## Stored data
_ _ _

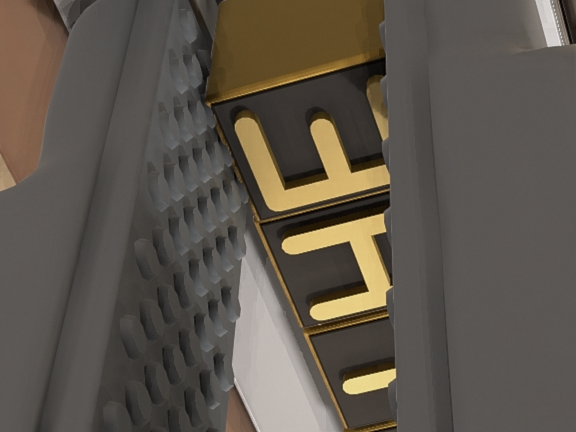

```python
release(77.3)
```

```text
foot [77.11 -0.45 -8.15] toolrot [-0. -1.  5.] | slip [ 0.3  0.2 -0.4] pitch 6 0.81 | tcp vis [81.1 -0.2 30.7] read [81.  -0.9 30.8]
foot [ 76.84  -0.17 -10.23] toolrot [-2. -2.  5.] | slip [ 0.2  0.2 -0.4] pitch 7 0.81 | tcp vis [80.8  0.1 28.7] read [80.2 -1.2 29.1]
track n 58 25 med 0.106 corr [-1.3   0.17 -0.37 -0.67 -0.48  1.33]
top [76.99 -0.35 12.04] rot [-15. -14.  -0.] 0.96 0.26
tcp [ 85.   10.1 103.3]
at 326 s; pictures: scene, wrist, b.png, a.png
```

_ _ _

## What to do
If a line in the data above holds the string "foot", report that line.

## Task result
foot [77.11 -0.45 -8.15] toolrot [-0. -1.  5.] | slip [ 0.3  0.2 -0.4] pitch 6 0.81 | tcp vis [81.1 -0.2 30.7] read [81.  -0.9 30.8]
foot [ 76.84  -0.17 -10.23] toolrot [-2. -2.  5.] | slip [ 0.2  0.2 -0.4] pitch 7 0.81 | tcp vis [80.8  0.1 28.7] read [80.2 -1.2 29.1]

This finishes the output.